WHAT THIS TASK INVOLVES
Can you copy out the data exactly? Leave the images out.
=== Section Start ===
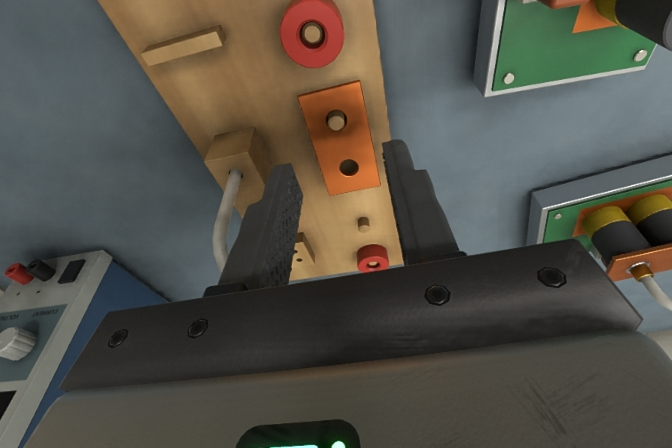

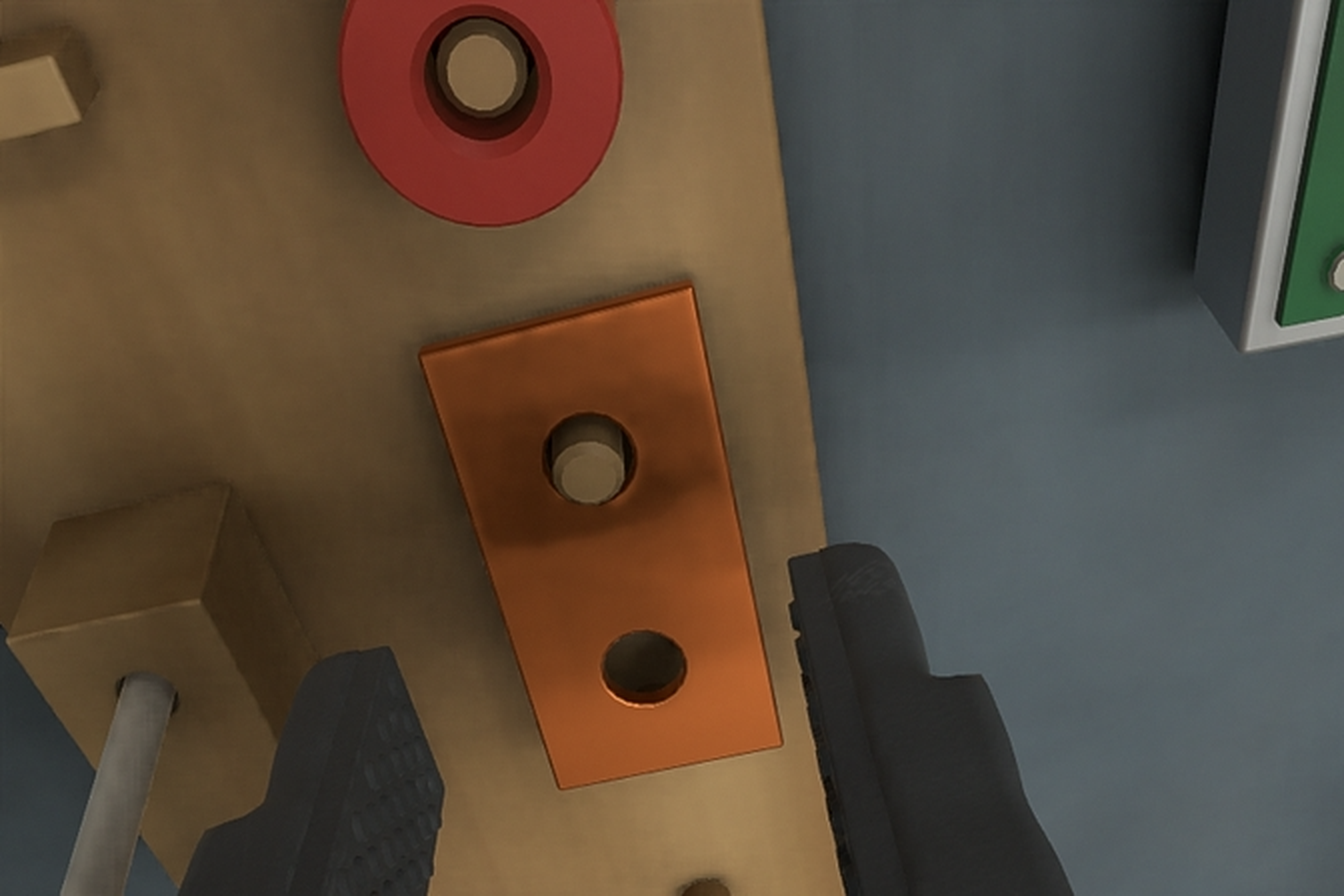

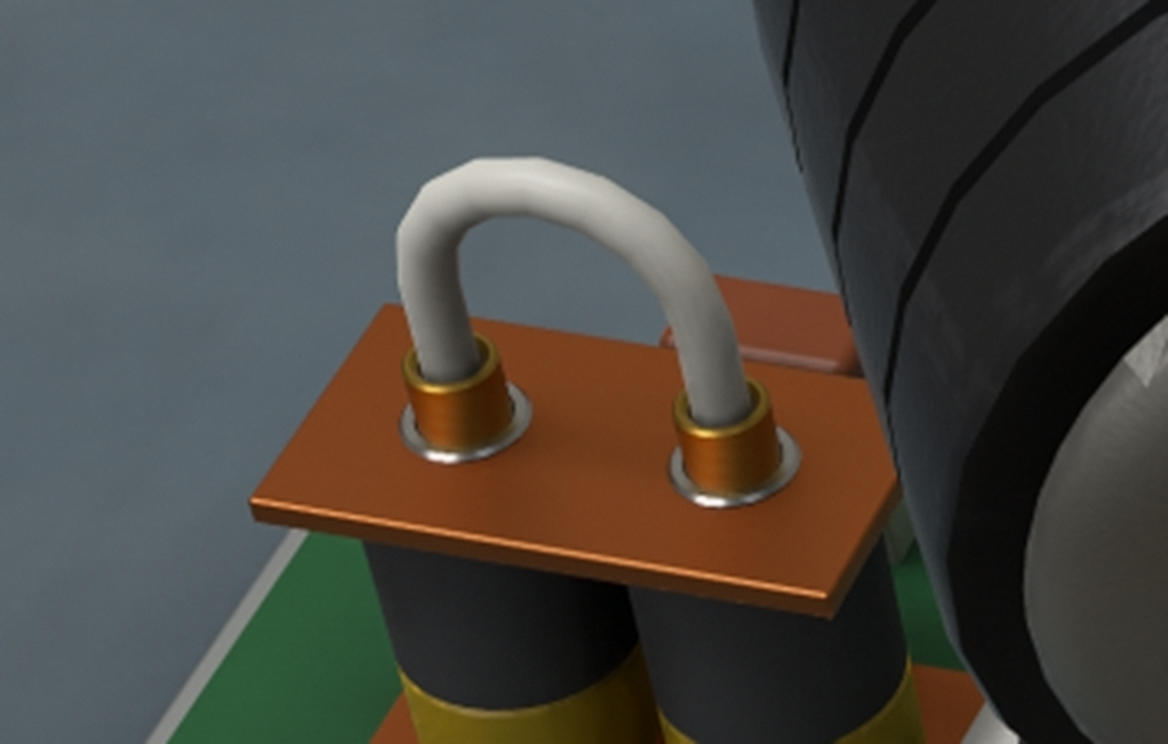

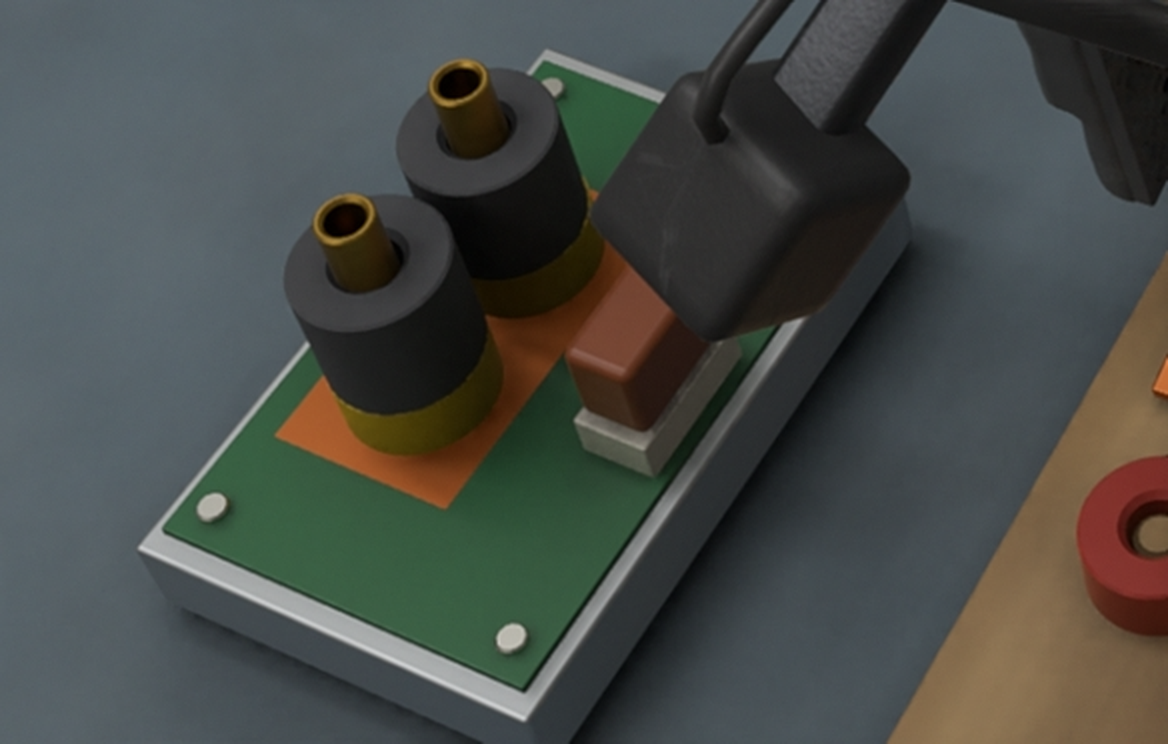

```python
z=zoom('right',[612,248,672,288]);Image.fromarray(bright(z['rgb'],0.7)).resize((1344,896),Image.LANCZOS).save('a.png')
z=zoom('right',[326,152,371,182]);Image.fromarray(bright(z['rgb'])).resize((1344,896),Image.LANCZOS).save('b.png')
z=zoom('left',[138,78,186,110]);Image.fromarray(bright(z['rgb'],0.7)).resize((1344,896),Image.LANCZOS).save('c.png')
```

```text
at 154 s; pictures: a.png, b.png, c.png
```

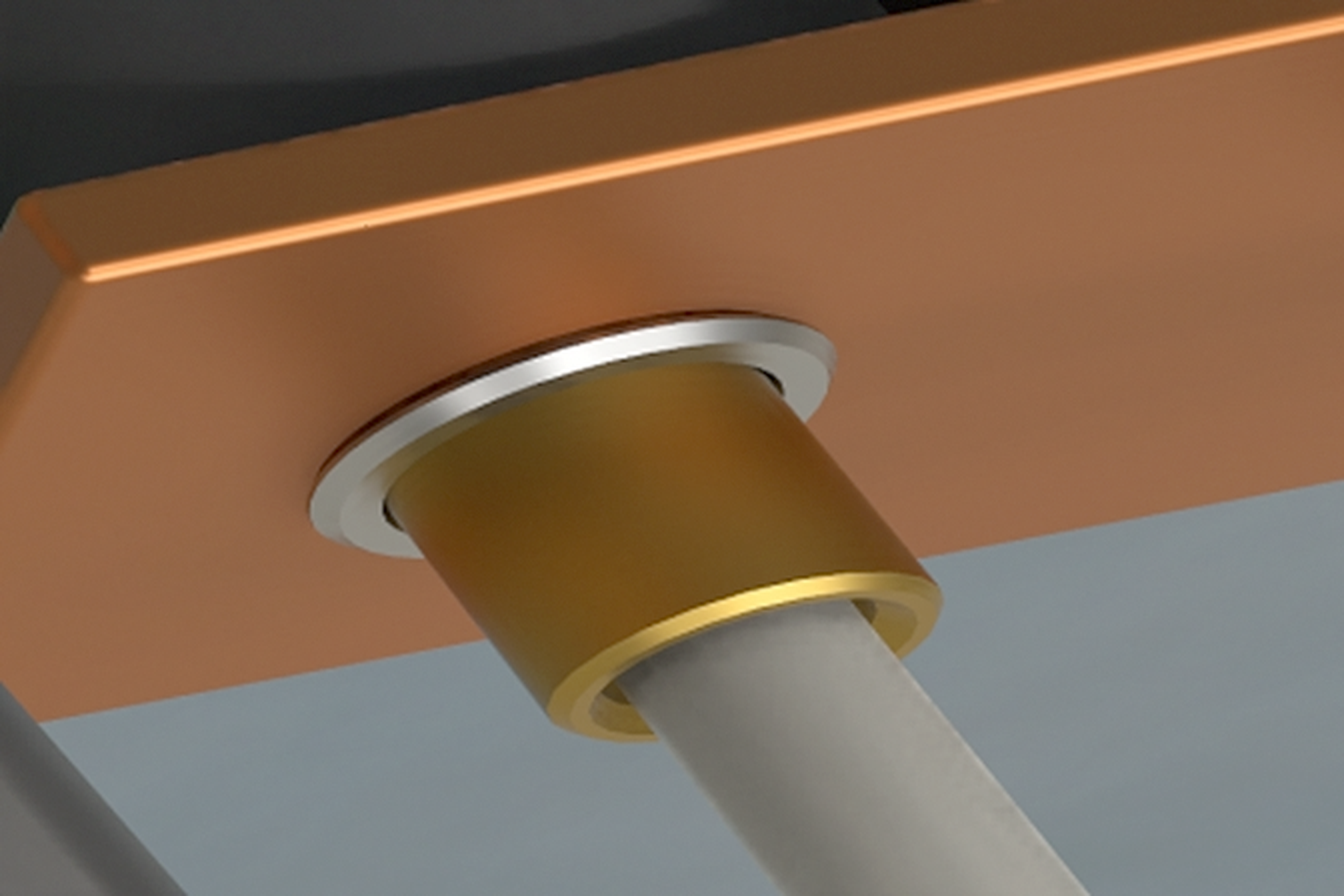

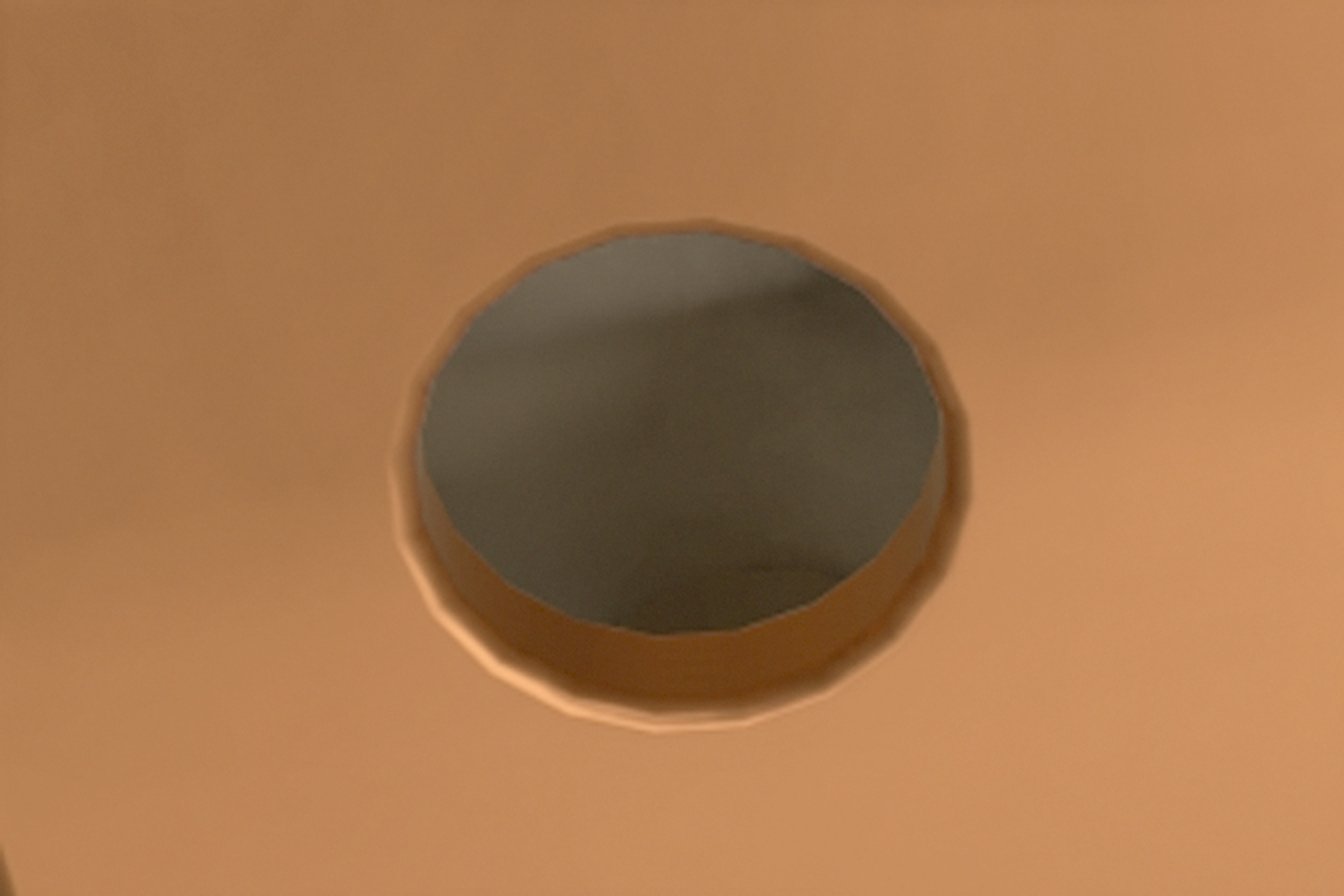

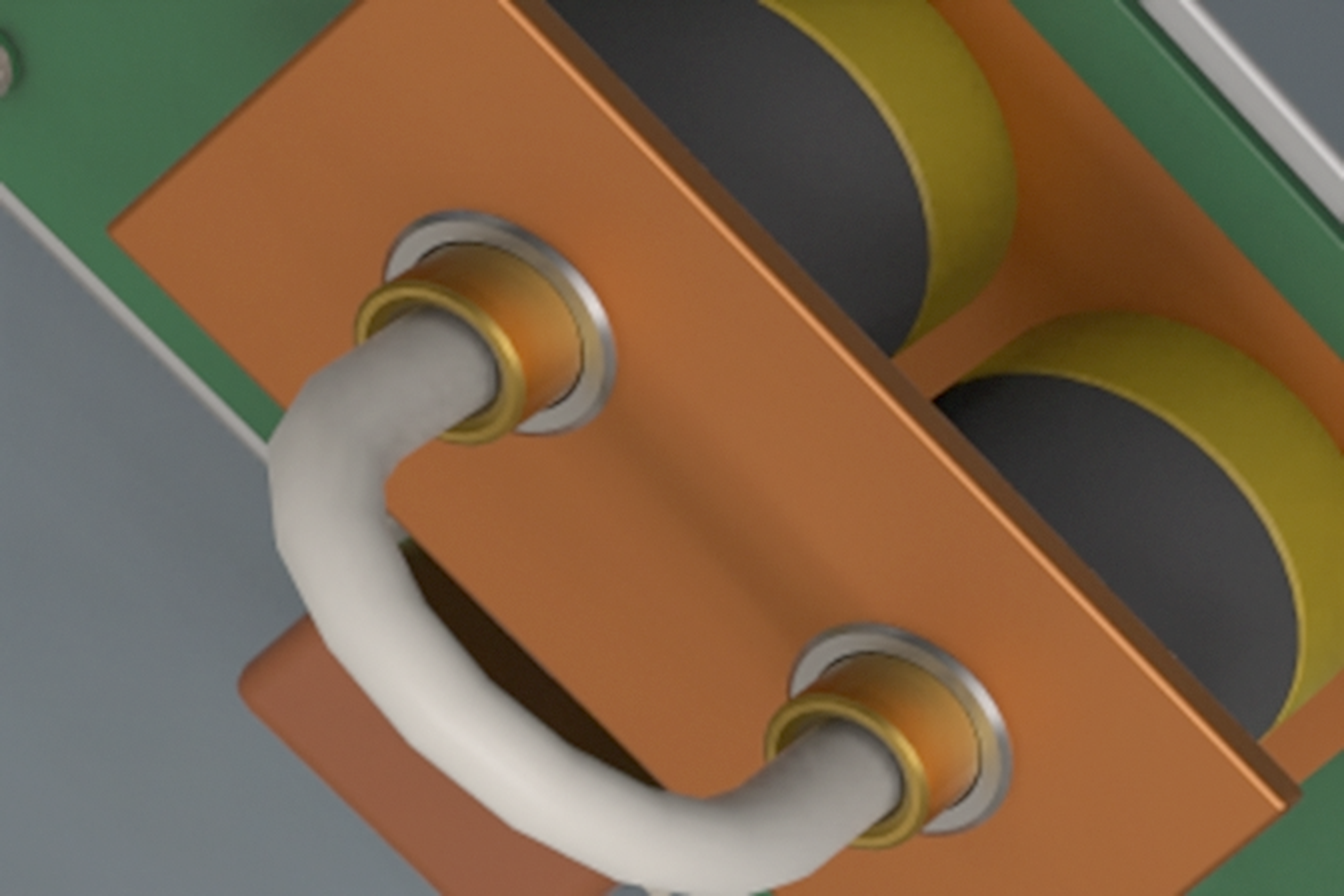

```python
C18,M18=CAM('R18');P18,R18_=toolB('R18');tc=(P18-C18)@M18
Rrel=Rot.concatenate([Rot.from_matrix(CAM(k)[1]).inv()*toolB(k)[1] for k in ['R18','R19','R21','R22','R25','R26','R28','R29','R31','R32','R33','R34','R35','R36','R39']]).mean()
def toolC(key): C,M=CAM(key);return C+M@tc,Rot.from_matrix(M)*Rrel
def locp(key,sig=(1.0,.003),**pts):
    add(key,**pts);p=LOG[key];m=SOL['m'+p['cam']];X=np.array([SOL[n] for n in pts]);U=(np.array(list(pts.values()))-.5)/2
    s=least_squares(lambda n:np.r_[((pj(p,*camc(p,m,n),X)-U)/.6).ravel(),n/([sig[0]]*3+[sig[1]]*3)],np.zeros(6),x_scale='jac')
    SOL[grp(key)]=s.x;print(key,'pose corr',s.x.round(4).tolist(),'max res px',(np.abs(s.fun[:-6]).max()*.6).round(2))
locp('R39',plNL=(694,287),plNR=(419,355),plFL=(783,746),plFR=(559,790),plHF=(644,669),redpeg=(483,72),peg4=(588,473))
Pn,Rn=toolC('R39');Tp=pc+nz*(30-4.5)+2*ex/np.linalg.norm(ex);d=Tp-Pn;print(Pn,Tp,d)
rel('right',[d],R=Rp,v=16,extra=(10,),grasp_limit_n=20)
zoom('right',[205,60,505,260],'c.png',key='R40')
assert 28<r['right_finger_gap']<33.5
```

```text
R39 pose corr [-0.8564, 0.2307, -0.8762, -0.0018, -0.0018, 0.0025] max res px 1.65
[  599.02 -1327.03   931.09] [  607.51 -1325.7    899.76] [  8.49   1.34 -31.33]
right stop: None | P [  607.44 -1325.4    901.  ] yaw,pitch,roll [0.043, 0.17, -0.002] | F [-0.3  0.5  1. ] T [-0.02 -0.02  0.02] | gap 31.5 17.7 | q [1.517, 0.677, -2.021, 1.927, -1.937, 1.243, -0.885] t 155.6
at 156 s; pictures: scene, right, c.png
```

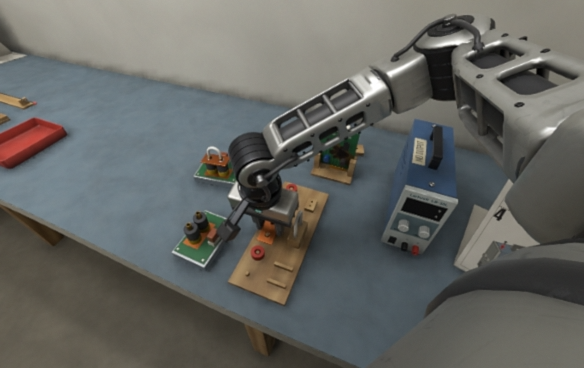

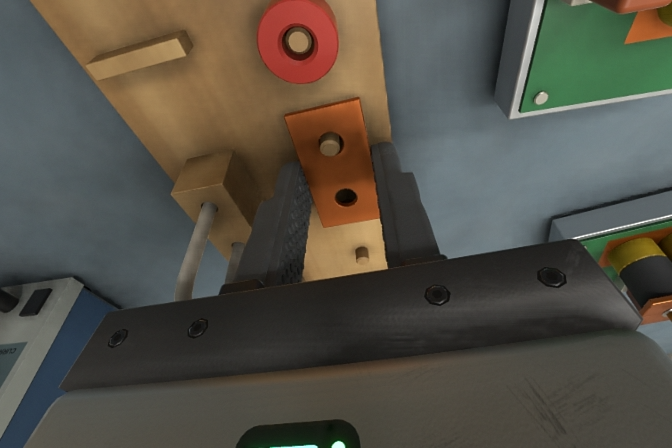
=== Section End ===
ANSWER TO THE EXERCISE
```python
z=zoom('right',[612,248,672,288]);Image.fromarray(bright(z['rgb'],0.7)).resize((1344,896),Image.LANCZOS).save('a.png')
z=zoom('right',[326,152,371,182]);Image.fromarray(bright(z['rgb'])).resize((1344,896),Image.LANCZOS).save('b.png')
z=zoom('left',[138,78,186,110]);Image.fromarray(bright(z['rgb'],0.7)).resize((1344,896),Image.LANCZOS).save('c.png')
```

```text
at 154 s; pictures: a.png, b.png, c.png
```




```python
C18,M18=CAM('R18');P18,R18_=toolB('R18');tc=(P18-C18)@M18
Rrel=Rot.concatenate([Rot.from_matrix(CAM(k)[1]).inv()*toolB(k)[1] for k in ['R18','R19','R21','R22','R25','R26','R28','R29','R31','R32','R33','R34','R35','R36','R39']]).mean()
def toolC(key): C,M=CAM(key);return C+M@tc,Rot.from_matrix(M)*Rrel
def locp(key,sig=(1.0,.003),**pts):
    add(key,**pts);p=LOG[key];m=SOL['m'+p['cam']];X=np.array([SOL[n] for n in pts]);U=(np.array(list(pts.values()))-.5)/2
    s=least_squares(lambda n:np.r_[((pj(p,*camc(p,m,n),X)-U)/.6).ravel(),n/([sig[0]]*3+[sig[1]]*3)],np.zeros(6),x_scale='jac')
    SOL[grp(key)]=s.x;print(key,'pose corr',s.x.round(4).tolist(),'max res px',(np.abs(s.fun[:-6]).max()*.6).round(2))
locp('R39',plNL=(694,287),plNR=(419,355),plFL=(783,746),plFR=(559,790),plHF=(644,669),redpeg=(483,72),peg4=(588,473))
Pn,Rn=toolC('R39');Tp=pc+nz*(30-4.5)+2*ex/np.linalg.norm(ex);d=Tp-Pn;print(Pn,Tp,d)
rel('right',[d],R=Rp,v=16,extra=(10,),grasp_limit_n=20)
zoom('right',[205,60,505,260],'c.png',key='R40')
assert 28<r['right_finger_gap']<33.5
```

```text
R39 pose corr [-0.8564, 0.2307, -0.8762, -0.0018, -0.0018, 0.0025] max res px 1.65
[  599.02 -1327.03   931.09] [  607.51 -1325.7    899.76] [  8.49   1.34 -31.33]
right stop: None | P [  607.44 -1325.4    901.  ] yaw,pitch,roll [0.043, 0.17, -0.002] | F [-0.3  0.5  1. ] T [-0.02 -0.02  0.02] | gap 31.5 17.7 | q [1.517, 0.677, -2.021, 1.927, -1.937, 1.243, -0.885] t 155.6
at 156 s; pictures: scene, right, c.png
```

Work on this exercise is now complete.